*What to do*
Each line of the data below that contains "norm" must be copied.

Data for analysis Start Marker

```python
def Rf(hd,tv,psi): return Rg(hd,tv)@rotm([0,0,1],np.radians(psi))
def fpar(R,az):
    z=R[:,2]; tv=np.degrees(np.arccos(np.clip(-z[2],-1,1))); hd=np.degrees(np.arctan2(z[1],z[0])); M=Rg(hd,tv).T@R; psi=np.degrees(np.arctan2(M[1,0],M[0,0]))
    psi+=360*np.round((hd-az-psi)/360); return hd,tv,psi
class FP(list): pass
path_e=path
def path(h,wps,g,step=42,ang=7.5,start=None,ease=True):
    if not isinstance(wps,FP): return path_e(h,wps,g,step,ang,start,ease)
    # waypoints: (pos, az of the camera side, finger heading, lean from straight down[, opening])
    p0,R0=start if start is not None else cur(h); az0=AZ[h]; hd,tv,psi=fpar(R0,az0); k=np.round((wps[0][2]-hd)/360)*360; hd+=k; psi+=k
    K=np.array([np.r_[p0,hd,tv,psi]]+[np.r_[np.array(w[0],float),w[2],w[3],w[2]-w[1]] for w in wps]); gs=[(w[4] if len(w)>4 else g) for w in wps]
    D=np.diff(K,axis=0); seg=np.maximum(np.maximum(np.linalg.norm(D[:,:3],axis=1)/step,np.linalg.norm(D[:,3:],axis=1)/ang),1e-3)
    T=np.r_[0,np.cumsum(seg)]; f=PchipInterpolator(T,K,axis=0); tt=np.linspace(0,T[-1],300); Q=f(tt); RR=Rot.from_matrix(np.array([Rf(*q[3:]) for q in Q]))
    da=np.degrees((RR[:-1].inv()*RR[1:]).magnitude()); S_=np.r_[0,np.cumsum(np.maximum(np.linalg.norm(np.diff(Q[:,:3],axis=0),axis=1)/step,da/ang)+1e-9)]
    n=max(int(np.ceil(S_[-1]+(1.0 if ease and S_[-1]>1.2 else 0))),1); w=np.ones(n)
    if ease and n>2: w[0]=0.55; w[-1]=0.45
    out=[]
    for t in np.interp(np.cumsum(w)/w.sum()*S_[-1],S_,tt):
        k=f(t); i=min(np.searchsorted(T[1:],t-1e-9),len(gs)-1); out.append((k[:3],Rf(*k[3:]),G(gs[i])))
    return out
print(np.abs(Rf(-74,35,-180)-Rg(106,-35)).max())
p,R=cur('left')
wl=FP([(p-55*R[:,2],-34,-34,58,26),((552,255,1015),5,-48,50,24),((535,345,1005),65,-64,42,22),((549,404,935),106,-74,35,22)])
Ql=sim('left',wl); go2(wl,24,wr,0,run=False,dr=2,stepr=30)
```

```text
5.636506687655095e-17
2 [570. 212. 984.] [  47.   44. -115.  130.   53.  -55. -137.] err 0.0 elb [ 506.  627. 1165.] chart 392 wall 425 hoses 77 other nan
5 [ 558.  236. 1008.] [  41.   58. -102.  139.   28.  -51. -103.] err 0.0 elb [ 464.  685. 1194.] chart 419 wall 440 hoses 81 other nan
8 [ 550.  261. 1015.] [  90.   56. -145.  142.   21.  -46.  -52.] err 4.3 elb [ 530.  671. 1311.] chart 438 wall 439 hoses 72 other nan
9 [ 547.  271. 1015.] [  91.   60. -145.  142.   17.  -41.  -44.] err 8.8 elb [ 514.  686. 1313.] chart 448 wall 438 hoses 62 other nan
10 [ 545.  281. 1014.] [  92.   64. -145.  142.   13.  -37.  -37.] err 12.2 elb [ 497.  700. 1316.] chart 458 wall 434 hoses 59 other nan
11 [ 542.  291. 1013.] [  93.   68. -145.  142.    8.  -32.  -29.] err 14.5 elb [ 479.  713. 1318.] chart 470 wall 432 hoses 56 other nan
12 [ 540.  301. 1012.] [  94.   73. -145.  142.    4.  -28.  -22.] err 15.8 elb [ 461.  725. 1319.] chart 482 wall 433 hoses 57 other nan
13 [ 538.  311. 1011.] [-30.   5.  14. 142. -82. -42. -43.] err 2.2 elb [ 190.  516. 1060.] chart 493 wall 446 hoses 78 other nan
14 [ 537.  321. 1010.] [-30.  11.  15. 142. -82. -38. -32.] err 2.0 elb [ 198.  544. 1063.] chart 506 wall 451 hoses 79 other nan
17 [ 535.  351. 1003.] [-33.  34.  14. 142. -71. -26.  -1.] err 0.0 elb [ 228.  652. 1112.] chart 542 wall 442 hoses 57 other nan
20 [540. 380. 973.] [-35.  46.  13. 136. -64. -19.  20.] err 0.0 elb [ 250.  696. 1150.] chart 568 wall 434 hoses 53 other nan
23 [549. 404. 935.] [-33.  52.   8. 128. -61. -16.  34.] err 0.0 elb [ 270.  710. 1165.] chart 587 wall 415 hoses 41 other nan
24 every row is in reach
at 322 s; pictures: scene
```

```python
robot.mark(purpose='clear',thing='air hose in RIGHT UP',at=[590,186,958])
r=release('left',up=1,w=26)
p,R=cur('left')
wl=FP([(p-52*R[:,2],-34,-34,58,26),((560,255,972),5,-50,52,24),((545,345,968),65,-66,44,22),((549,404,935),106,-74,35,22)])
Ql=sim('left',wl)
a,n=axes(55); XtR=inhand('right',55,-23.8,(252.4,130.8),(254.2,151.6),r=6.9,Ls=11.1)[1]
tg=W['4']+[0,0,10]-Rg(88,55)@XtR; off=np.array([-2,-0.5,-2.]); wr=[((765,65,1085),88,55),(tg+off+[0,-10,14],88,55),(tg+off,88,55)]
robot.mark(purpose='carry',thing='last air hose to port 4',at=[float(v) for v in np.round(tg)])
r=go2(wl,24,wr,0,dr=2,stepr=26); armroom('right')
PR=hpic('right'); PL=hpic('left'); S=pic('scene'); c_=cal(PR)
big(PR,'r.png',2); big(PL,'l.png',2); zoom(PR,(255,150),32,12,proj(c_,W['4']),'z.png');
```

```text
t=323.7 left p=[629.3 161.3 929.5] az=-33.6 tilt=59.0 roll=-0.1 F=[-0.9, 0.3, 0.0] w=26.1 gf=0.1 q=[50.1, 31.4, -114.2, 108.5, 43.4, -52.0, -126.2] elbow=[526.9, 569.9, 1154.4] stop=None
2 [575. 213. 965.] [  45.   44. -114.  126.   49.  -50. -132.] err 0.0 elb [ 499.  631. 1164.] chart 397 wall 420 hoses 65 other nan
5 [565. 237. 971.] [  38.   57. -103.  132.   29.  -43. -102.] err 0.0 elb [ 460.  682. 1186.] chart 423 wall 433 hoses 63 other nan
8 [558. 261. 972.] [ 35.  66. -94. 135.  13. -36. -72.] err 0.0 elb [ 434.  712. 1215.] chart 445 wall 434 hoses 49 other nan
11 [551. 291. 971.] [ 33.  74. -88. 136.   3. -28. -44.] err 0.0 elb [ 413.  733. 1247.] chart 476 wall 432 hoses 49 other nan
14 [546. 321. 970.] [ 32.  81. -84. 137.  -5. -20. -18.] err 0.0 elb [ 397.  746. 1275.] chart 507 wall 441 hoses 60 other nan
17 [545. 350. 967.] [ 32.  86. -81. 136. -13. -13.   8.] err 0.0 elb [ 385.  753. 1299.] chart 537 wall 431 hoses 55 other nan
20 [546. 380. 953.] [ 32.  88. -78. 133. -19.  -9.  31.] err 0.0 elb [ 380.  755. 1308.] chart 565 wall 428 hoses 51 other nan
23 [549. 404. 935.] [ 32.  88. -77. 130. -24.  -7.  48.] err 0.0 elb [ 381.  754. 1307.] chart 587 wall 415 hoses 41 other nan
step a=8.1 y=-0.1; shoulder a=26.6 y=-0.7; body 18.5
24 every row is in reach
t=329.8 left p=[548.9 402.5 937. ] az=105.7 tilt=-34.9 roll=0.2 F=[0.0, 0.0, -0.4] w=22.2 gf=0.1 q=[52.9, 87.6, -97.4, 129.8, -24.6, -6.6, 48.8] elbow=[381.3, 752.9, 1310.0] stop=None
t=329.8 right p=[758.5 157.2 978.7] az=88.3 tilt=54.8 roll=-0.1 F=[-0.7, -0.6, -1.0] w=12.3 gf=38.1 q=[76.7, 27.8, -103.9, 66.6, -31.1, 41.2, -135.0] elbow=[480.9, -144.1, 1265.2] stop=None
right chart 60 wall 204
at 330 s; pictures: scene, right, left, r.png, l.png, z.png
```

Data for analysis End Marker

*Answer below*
    D=np.diff(K,axis=0); seg=np.maximum(np.maximum(np.linalg.norm(D[:,:3],axis=1)/step,np.linalg.norm(D[:,3:],axis=1)/ang),1e-3)
    da=np.degrees((RR[:-1].inv()*RR[1:]).magnitude()); S_=np.r_[0,np.cumsum(np.maximum(np.linalg.norm(np.diff(Q[:,:3],axis=0),axis=1)/step,da/ang)+1e-9)]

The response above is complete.